The health news headlines on Monday 14 November 2011.

While a slew of press articles strive to paint doctors as alcoholic fraudsters today, it is senior NHS managers who are reported to face the sack for rationing services.

Health secretary Andrew Lansley announced a ban on minimum waiting times for hospital treatment, to take effect from next March, promising to fire PCT chiefs who persist in forcing patients to wait 15 weeks for treatment to save money.

Mr Lansley also complained about the NHS's ‘secretive' culture to  the Guardian , and vowed that hospital trusts will have to make public all data on surgical outcomes – including deaths, ward-by-ward infection rates for all resistant bacterial strains,  readmission rates and complaints.

The cash squeeze has hit care homes too.
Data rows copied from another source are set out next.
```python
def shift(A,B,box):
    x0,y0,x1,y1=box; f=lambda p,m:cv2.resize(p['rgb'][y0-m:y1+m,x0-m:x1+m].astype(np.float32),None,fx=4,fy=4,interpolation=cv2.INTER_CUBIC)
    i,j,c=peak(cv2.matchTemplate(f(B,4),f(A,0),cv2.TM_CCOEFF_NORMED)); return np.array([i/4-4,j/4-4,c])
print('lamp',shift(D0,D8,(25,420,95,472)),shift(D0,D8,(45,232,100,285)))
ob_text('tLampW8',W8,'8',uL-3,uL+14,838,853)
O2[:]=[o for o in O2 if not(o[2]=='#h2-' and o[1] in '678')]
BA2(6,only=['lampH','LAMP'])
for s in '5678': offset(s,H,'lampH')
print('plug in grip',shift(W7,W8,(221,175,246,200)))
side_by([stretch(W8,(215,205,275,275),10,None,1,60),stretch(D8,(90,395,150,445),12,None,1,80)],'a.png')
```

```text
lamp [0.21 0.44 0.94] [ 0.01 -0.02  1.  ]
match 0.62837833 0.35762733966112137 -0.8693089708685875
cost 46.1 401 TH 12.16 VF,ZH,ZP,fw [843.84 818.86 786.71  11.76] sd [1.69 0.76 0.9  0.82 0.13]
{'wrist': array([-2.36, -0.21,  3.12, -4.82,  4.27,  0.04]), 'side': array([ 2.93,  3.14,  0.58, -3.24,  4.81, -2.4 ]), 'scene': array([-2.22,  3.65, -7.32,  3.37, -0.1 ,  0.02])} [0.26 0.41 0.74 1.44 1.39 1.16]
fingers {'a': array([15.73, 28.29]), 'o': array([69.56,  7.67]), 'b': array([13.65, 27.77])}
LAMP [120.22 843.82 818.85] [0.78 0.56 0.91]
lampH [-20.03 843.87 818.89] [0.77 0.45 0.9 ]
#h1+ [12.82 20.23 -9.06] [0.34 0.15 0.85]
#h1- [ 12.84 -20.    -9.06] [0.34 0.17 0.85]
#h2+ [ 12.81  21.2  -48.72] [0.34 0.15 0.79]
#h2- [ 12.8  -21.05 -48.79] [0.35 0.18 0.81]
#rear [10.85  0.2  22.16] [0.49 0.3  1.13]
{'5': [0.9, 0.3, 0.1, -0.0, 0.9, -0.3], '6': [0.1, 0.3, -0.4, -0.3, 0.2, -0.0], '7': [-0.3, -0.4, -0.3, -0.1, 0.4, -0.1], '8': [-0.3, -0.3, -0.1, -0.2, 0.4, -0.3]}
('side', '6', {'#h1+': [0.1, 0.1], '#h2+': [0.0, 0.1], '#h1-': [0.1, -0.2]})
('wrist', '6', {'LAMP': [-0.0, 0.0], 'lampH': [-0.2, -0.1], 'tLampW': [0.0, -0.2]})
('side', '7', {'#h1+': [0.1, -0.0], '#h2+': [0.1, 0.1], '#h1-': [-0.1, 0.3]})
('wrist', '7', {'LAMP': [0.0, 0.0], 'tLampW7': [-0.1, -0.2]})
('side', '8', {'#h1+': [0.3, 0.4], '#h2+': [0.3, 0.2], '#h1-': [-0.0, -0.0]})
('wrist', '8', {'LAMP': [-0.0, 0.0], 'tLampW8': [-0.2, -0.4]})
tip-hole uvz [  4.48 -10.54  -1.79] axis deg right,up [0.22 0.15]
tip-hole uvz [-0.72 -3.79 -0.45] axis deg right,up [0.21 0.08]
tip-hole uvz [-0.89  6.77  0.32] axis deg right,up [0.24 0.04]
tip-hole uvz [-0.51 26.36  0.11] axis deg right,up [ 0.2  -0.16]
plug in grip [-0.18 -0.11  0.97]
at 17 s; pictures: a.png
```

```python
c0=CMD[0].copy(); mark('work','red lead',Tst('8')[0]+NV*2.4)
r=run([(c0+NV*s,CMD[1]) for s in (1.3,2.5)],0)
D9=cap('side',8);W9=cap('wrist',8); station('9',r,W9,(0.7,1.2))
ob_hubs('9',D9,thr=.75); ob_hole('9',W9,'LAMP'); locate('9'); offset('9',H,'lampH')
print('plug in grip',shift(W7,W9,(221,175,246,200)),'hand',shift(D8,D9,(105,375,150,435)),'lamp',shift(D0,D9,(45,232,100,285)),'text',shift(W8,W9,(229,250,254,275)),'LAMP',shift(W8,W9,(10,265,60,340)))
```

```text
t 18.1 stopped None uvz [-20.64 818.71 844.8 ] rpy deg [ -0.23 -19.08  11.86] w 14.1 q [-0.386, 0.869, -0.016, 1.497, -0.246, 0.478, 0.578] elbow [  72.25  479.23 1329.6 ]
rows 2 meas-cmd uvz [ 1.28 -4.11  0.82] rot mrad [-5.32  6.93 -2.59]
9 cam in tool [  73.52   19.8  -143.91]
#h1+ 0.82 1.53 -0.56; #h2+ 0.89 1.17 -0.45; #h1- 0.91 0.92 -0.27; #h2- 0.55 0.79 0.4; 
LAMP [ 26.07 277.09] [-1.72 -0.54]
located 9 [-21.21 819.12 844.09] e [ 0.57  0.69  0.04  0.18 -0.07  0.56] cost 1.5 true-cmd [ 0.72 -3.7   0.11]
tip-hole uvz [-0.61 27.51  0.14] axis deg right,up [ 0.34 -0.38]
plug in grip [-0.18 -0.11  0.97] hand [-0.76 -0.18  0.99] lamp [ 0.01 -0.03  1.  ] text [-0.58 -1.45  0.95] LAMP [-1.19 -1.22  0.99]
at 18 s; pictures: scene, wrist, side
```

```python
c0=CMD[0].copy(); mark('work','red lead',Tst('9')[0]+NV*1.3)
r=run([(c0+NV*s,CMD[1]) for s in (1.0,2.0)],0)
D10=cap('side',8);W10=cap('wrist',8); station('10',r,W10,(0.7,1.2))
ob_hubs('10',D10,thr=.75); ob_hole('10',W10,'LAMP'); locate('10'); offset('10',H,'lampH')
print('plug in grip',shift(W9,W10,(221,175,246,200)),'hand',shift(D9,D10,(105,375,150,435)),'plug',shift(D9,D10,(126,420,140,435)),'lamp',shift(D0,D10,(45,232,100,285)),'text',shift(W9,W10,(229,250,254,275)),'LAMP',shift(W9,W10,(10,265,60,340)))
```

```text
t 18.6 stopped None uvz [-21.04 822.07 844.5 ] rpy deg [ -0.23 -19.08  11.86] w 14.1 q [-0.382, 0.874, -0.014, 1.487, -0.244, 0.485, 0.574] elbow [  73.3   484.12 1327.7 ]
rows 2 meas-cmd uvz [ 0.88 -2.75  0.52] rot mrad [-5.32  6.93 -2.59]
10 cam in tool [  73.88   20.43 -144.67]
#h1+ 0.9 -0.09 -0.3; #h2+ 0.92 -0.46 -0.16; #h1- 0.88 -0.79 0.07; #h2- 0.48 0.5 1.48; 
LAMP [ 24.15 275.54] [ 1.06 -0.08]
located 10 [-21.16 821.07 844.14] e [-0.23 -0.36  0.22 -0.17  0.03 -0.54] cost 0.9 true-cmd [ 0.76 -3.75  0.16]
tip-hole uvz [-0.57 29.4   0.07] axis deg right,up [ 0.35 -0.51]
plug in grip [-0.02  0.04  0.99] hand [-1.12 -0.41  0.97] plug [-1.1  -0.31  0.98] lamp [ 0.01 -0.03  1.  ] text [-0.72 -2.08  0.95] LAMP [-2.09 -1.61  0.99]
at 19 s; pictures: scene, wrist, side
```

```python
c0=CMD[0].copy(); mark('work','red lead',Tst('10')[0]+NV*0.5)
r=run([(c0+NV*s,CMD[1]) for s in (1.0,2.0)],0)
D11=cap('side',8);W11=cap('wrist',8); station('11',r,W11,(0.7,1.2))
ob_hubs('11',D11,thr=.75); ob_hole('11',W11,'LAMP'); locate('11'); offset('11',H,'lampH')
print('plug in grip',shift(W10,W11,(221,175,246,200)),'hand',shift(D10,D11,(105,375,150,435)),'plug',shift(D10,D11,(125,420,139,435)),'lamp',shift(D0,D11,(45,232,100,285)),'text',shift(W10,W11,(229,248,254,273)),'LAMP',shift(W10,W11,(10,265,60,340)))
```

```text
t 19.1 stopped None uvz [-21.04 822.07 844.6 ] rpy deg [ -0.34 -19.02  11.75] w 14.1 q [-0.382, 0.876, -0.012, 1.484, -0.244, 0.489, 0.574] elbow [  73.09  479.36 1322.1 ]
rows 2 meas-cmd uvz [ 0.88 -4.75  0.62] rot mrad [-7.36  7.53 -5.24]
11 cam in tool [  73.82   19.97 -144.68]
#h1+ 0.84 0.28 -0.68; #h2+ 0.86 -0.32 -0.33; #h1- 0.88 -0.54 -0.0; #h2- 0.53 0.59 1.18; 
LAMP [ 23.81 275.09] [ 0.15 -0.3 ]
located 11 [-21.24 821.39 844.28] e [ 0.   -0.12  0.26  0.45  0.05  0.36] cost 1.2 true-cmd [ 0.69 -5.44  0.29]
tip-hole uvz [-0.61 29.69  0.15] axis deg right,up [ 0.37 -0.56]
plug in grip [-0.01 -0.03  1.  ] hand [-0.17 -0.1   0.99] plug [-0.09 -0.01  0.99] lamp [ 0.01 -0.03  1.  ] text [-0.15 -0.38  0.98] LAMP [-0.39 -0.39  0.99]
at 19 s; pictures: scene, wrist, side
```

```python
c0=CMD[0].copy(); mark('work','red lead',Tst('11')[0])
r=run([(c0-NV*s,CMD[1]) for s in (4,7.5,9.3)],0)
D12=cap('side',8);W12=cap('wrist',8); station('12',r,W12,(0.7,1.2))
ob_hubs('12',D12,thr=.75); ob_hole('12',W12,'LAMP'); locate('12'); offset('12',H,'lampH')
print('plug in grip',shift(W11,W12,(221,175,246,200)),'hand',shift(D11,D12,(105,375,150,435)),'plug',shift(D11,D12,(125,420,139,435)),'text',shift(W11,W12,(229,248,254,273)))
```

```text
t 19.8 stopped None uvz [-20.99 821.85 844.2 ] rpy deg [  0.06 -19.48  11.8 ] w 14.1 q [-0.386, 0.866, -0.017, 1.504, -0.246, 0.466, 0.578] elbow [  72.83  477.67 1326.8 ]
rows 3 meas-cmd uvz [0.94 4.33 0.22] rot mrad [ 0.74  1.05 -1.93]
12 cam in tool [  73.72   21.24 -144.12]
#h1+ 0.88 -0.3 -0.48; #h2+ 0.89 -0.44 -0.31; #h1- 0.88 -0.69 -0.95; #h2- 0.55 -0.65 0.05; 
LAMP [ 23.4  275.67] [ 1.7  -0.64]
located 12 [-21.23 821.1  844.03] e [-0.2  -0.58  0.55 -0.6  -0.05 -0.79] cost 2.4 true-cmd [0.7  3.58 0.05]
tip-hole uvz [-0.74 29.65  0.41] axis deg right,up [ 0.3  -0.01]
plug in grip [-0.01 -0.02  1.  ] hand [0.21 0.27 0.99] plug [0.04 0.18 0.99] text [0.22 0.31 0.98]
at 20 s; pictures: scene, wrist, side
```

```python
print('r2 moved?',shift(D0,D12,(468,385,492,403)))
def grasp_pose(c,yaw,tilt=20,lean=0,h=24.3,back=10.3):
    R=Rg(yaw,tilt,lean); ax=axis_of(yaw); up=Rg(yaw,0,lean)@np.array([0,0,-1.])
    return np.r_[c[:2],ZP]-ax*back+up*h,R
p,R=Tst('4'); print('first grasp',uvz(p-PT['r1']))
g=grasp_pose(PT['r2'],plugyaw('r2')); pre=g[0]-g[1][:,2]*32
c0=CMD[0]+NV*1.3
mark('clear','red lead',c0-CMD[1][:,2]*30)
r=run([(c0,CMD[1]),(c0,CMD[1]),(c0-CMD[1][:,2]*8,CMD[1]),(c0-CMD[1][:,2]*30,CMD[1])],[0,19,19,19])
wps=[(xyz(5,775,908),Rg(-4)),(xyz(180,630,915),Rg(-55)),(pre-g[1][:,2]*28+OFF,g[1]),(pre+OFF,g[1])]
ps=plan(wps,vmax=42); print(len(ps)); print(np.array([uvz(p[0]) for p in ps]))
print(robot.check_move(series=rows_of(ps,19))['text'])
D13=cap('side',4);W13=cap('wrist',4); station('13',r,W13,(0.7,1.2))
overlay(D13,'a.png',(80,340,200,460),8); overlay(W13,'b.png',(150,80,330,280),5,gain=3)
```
Local authority fee reductions averaging £2,000 per nursing home resident over the past two years mean that legal standards of care can no longer be met, according to a report by Bupa Care Services, reported in the Daily Telegraph.

Meanwhile, the Daily Mail was doing its bit to tarnish the image of doctors.  One in 15 doctors will develop an addiction problem at some time in their careers, and are three times more likely to die of liver cirrhosis than the general population, the paper says, quoting  the BMA as its source.

Another article quotes a report by the think tank 2010Health, which blames managers and doctors  for defrauding the NHS of £3 billion every year.

An estimated 1,730 people in India have died while taking part in clinical trials over the past three years – the result of the country relaxing its regulation of drug testing, according to an investigation by The Independent.  Abuses highlighted include recruiting children without parental consent and adverse events not being linked to the medication under test.

The Independent also reports that cases of perennial allergic rhinitis – allergy to the household dust mite – have risen  by 10% in the past year, and now account for 58% of all household allergies, according to a poll by Allergy UK.